O maior exemplo disso é nos períodos sazonais como dia das mães, Black Friday ou Natal. Nessa época, os marketplace estão sempre “com muitas pessoas” aguardando as ofertas, buscando aproveitar os melhores preços promocionais característicos desses períodos. Quem conta com uma loja pequena pode ter dificuldades para aparecer e conseguir mostrar seu produto promocional, entretanto, quem está presente no marketplace tem uma chance maior de aparecer.

Outra vantagem marcante é para quem está iniciando no negócio virtual. Isso porque o marketplace pode permitir que os produtos desta loja estejam “nas mesmas prateleiras” que outras lojas grandes já consolidadas no mercado. Além disso, alguns gastos podem ser minimizados, como a estrutura, os serviços de pagamento e algumas vezes até mesmo a logística.

Quais as desvantagens do marketplace?

Mesmo sendo uma ótima opção, o marketplace também possui desvantagens. Uma delas diz respeito ao posicionamento da marca. Quando se está presente no marketplace, o cliente final dificilmente “percebe” a loja que está realmente entregando o produto e atribui a compra à loja que exibe a plataforma.

Voltando no exemplo acima. A loja A vende calçados e possui seu próprio site, com suas próprias características, como layout e navegação. Quando a loja A anuncia seu produto no marketplace, todas essas características se perdem, sendo visível para o cliente apenas as características do próprio marketplace. Para quem deseja construir uma marca, este serviço pode aumentar o tempo de posicionamento e de percepção que o cliente viria a ter sobre a loja.

Outro ponto importante é acerca da comissão. Estar em um marketplace é um serviço e, por tal, é preciso pagar. O formato tradicional de presença neste formato é a comissão. Para cada venda realizada, é deixada uma porcentagem para a plataforma que auxiliou no processo.
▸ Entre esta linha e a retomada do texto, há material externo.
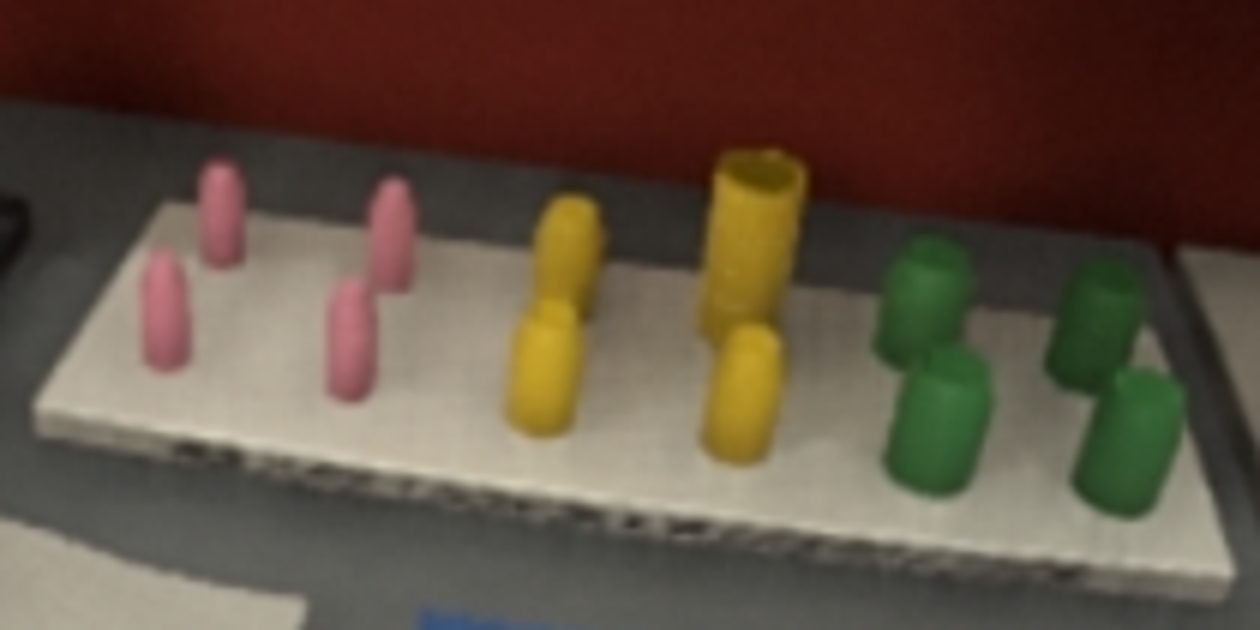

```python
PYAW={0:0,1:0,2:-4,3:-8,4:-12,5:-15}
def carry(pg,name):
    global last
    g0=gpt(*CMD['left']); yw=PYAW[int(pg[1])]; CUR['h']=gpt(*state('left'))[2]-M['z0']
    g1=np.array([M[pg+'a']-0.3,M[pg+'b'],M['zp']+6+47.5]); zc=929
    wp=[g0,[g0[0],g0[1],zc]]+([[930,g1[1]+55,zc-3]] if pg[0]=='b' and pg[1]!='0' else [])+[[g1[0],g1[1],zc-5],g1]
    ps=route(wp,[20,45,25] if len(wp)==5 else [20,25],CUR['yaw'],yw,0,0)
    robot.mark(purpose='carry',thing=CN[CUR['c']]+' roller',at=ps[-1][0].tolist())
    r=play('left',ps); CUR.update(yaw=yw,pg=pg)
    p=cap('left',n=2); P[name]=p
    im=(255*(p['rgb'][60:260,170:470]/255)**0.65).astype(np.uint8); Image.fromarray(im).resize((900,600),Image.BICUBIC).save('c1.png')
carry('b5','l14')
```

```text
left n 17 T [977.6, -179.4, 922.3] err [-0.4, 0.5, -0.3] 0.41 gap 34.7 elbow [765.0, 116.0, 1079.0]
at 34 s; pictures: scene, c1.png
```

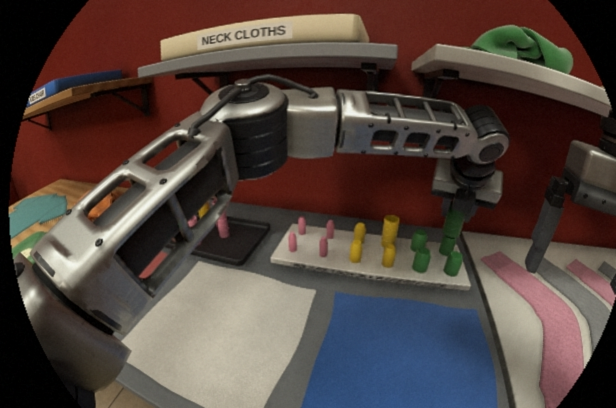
Alguns serviços ainda contam com uma mensalidade, e em caso de grandes players com representatividade significante, é possível que a presença em uma marketplace só traga melhores resultados quando bem exibida no próprio marketplace, o que significa comprar espaços de mídia dentro do serviço. Este, no entanto, não deve ser considerado um ponto negativo, já que se trata de um investimento em mídia e que deve gerar retorno.